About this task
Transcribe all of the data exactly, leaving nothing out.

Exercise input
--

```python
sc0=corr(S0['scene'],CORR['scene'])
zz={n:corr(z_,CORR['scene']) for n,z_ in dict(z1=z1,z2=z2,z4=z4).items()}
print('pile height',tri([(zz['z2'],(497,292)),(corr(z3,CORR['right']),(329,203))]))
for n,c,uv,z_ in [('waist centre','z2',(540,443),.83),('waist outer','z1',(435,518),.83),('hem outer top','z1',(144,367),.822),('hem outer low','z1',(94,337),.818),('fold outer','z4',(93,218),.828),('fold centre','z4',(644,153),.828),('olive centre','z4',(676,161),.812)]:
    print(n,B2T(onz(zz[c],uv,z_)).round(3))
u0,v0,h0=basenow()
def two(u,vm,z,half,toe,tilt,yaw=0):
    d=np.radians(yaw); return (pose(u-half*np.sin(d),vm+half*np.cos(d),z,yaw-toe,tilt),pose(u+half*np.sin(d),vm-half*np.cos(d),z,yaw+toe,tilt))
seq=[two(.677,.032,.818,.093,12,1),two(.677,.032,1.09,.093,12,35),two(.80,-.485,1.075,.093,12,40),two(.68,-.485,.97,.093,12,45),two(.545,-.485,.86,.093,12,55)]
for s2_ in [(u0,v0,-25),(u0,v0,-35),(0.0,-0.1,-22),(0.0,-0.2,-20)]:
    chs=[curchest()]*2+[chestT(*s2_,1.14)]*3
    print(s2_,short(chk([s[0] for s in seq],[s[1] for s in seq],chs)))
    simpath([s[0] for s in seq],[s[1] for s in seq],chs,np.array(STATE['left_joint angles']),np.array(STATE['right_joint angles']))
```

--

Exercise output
```python
sc0=corr(S0['scene'],CORR['scene'])
zz={n:corr(z_,CORR['scene']) for n,z_ in dict(z1=z1,z2=z2,z4=z4).items()}
print('pile height',tri([(zz['z2'],(497,292)),(corr(z3,CORR['right']),(329,203))]))
for n,c,uv,z_ in [('waist centre','z2',(540,443),.83),('waist outer','z1',(435,518),.83),('hem outer top','z1',(144,367),.822),('hem outer low','z1',(94,337),.818),('fold outer','z4',(93,218),.828),('fold centre','z4',(644,153),.828),('olive centre','z4',(676,161),.812)]:
    print(n,B2T(onz(zz[c],uv,z_)).round(3))
u0,v0,h0=basenow()
def two(u,vm,z,half,toe,tilt,yaw=0):
    d=np.radians(yaw); return (pose(u-half*np.sin(d),vm+half*np.cos(d),z,yaw-toe,tilt),pose(u+half*np.sin(d),vm-half*np.cos(d),z,yaw+toe,tilt))
seq=[two(.677,.032,.818,.093,12,1),two(.677,.032,1.09,.093,12,35),two(.80,-.485,1.075,.093,12,40),two(.68,-.485,.97,.093,12,45),two(.545,-.485,.86,.093,12,55)]
for s2_ in [(u0,v0,-25),(u0,v0,-35),(0.0,-0.1,-22),(0.0,-0.2,-20)]:
    chs=[curchest()]*2+[chestT(*s2_,1.14)]*3
    print(s2_,short(chk([s[0] for s in seq],[s[1] for s in seq],chs)))
    simpath([s[0] for s in seq],[s[1] for s in seq],chs,np.array(STATE['left_joint angles']),np.array(STATE['right_joint angles']))
```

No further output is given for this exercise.